Je m’inquiète de l’approche strictement sécuritaire qui caractérise les discussions et les textes de loi visant à renforcer la lutte contre le terrorisme. Le blocage de sites Internet sans autorisation judiciaire préalable, dont la mise en œuvre a récemment débuté en France, est un exemple clair des risques que ces mesures représentent pour les droits de l’homme, en particulier pour la liberté d’expression et le droit de recevoir et de communiquer des informations.
Je suis, en outre, très préoccupé par les propositions actuellement débattues dans plusieurs pays européens visant à renforcer les pouvoirs des services de sécurité en matière de surveillance des individus sans contrôle judiciaire préalable. Si elles sont adoptées par le législateur, ces propositions risquent d’avoir des effets liberticides et de créer un climat social néfaste, dans lequel tous les individus sont considérés comme des suspects potentiels.

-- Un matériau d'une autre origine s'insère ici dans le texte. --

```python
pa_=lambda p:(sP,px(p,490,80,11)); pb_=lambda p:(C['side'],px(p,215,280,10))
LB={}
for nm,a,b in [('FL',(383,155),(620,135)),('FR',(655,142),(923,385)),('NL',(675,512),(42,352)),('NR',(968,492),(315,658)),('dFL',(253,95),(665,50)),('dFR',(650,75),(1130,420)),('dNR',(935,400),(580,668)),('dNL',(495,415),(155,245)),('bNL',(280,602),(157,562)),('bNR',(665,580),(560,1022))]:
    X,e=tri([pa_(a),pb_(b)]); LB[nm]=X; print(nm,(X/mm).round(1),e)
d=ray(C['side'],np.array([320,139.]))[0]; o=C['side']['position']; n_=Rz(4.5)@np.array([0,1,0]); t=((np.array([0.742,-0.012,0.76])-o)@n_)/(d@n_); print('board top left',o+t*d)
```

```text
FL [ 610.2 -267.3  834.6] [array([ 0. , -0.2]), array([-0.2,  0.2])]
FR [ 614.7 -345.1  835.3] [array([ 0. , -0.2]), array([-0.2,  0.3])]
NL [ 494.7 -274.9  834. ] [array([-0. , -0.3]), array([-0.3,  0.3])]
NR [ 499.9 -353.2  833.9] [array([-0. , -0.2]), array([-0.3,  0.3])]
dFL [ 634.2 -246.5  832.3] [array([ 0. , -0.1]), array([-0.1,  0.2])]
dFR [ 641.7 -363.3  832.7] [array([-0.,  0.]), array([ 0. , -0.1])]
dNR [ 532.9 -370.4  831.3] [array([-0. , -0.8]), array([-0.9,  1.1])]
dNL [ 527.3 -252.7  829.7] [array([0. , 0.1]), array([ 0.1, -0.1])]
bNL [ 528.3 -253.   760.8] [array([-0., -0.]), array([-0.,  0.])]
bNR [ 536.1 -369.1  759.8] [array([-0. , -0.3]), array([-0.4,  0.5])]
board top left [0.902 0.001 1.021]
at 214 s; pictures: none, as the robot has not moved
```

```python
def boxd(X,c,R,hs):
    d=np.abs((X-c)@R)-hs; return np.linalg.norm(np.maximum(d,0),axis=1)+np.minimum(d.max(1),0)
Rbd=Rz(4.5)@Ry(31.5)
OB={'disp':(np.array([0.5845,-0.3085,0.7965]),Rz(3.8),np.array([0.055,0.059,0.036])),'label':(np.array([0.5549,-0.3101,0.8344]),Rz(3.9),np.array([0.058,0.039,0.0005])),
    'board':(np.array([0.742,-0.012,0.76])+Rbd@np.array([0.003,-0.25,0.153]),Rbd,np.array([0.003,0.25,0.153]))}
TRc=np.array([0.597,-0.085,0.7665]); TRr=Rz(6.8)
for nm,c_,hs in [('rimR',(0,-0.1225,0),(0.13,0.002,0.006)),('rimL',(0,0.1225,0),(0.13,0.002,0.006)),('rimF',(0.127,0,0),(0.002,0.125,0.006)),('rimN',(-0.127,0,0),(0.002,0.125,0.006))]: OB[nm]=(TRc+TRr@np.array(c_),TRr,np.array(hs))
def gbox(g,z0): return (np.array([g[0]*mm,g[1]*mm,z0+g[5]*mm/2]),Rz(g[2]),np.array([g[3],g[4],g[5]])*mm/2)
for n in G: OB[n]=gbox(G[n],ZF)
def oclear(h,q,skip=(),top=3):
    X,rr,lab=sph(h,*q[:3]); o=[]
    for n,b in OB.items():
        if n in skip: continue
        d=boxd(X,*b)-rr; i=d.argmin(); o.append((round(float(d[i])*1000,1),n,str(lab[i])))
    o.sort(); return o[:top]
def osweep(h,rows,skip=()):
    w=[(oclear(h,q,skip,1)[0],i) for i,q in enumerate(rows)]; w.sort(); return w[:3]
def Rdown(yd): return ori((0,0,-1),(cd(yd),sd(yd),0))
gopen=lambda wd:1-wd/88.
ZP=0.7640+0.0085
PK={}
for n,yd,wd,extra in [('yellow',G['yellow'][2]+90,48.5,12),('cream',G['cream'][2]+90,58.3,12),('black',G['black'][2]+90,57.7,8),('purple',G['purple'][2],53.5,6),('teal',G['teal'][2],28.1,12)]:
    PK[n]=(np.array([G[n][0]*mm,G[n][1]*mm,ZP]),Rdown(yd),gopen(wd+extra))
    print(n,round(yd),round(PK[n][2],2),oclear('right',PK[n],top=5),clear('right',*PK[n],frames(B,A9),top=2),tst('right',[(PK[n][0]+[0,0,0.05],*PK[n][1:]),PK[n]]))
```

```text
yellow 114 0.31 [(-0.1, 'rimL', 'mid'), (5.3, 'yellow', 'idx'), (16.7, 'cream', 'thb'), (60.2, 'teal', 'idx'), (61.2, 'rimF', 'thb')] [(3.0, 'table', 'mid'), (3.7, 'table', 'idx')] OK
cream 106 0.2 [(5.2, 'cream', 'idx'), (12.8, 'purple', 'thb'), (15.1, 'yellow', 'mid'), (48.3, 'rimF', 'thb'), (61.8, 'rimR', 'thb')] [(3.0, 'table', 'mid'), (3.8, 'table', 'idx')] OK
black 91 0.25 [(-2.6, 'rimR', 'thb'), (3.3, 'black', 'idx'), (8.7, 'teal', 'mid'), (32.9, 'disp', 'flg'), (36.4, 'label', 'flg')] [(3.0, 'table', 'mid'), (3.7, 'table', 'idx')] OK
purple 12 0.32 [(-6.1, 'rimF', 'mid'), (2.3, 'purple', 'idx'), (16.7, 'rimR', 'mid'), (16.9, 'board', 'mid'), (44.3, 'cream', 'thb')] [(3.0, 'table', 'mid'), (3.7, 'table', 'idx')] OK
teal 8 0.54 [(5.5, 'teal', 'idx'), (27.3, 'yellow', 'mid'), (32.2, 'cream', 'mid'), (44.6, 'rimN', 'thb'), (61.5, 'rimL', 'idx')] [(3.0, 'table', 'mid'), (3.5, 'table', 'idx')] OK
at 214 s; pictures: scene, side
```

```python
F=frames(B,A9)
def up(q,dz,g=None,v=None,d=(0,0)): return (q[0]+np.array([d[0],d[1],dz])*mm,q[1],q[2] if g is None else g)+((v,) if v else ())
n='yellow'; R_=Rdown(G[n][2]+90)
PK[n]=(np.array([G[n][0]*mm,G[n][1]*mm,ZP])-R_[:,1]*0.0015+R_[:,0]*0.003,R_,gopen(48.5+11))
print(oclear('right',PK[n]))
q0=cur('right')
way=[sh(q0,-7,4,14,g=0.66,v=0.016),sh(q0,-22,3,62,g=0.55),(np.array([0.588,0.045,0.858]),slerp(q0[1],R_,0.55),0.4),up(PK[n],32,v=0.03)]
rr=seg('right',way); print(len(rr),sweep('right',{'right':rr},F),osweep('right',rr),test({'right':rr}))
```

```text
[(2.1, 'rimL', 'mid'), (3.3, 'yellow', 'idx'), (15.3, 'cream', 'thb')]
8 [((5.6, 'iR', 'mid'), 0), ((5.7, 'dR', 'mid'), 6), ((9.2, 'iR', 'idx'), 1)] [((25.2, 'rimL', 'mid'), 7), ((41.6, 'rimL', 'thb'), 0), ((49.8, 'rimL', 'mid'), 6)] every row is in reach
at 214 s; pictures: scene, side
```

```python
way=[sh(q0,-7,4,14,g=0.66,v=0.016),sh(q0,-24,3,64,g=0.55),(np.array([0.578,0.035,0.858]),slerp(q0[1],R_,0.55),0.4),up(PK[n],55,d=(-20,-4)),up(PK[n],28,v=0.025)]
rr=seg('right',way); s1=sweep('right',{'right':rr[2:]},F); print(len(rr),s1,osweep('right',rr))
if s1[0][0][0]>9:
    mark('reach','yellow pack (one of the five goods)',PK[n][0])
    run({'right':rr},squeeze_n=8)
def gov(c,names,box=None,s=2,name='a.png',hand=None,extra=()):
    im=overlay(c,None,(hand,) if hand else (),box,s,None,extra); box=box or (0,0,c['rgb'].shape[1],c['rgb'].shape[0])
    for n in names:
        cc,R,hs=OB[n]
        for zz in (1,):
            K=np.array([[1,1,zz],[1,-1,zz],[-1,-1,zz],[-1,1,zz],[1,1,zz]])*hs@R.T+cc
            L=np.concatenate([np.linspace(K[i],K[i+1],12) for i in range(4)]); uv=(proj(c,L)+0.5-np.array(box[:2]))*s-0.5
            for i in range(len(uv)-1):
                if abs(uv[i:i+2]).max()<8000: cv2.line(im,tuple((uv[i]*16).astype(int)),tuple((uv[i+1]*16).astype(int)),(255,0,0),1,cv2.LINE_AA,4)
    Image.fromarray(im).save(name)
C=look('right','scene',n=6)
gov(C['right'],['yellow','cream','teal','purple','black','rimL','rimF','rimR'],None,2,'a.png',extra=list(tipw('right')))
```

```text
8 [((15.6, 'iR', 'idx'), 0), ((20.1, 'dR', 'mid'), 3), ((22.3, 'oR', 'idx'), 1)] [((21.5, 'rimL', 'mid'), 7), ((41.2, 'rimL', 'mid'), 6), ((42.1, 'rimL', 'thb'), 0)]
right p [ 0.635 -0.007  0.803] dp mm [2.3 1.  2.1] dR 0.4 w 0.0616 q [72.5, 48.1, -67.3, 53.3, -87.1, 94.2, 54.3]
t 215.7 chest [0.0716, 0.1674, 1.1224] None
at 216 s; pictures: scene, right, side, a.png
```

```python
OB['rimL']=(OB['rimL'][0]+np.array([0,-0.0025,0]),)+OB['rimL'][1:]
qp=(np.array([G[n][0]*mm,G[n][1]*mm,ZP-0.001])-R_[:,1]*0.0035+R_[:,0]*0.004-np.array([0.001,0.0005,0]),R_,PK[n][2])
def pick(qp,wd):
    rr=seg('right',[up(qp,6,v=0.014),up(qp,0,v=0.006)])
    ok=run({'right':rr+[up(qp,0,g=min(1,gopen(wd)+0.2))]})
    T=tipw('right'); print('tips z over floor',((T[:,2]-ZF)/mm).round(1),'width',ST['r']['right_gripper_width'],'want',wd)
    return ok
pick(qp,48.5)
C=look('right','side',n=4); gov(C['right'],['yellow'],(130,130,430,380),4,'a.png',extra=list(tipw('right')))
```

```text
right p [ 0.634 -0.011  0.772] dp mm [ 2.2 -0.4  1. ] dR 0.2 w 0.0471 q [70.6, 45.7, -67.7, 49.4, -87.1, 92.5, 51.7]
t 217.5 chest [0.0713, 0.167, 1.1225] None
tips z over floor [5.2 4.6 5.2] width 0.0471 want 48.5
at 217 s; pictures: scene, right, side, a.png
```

Le respect de la vie privée est un droit de l’homme, auquel il ne doit pas pouvoir être porté atteinte si facilement. Les Etats ont, bien sûr, le devoir d'assurer la sécurité au sein de leurs frontières. Mais la réponse à la question de savoir comment concilier sécurité et respect des droits de l’homme doit résulter d’un débat ouvert, démocratique et tirant les enseignements de la «guerre contre le terrorisme » menée au cours de ces quinze dernières années, qui a montré que limiter des droits de l'homme afin de lutter contre le terrorisme est une grave erreur et une mesure inefficace pouvant même aider la cause des terroristes.
Ce n’est pas en réduisant nos libertés que nous augmentons notre sécurité. Les politiques qui respectent les droits de l'homme préservent les valeurs que les terroristes cherchent à détruire, affaiblissent le soutien aux mouvements radicalisés et renforcent la confiance du public dans l’Etat de droit.
C’est pour cela que j’exhorte les décideurs politiques à la plus grande prudence lors de la préparation et de l’adoption de nouvelles mesures anti-terroristes. Je les invite à s’assurer, en particulier, que ces mesures soient soumises à un contrôle démocratique efficace et que les personnes visées puissent disposer d’un recours pour les contester.